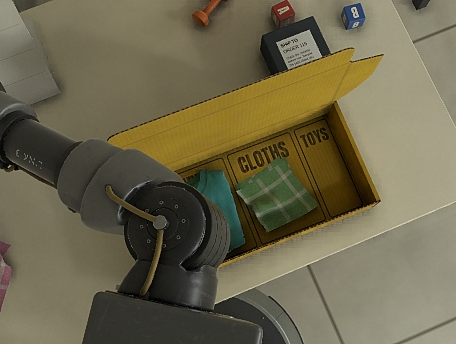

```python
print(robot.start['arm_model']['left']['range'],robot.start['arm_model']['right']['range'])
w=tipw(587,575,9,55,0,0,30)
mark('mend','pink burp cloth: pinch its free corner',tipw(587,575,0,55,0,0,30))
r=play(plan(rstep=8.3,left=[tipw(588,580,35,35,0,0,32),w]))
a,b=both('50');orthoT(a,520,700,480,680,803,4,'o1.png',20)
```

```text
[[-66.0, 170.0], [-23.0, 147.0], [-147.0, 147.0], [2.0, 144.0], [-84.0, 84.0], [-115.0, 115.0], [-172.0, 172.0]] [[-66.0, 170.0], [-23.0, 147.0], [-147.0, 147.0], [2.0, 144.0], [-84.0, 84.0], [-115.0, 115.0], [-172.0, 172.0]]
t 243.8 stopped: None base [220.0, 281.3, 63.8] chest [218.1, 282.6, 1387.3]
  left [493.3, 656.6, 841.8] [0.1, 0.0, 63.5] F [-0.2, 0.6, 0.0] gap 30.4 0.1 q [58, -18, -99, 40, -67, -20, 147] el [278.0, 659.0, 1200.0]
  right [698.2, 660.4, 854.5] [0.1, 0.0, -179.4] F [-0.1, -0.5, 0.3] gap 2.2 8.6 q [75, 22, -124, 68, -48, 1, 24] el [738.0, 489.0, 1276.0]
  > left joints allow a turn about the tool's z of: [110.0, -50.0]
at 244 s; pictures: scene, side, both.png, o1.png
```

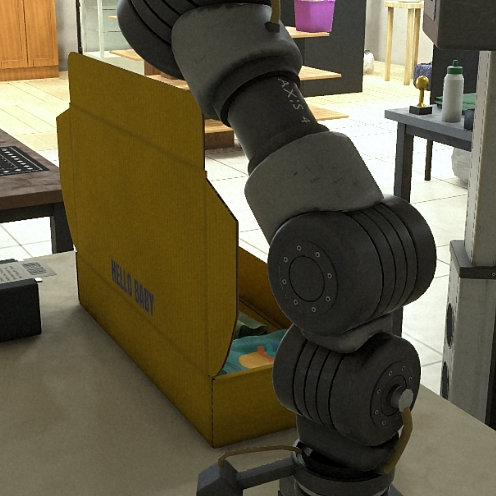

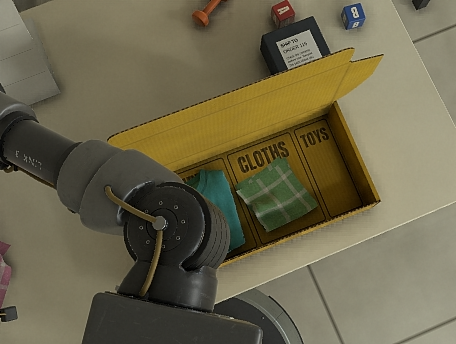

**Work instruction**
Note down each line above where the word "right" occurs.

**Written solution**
print(robot.start['arm_model']['left']['range'],robot.start['arm_model']['right']['range'])
  right [698.2, 660.4, 854.5] [0.1, 0.0, -179.4] F [-0.1, -0.5, 0.3] gap 2.2 8.6 q [75, 22, -124, 68, -48, 1, 24] el [738.0, 489.0, 1276.0]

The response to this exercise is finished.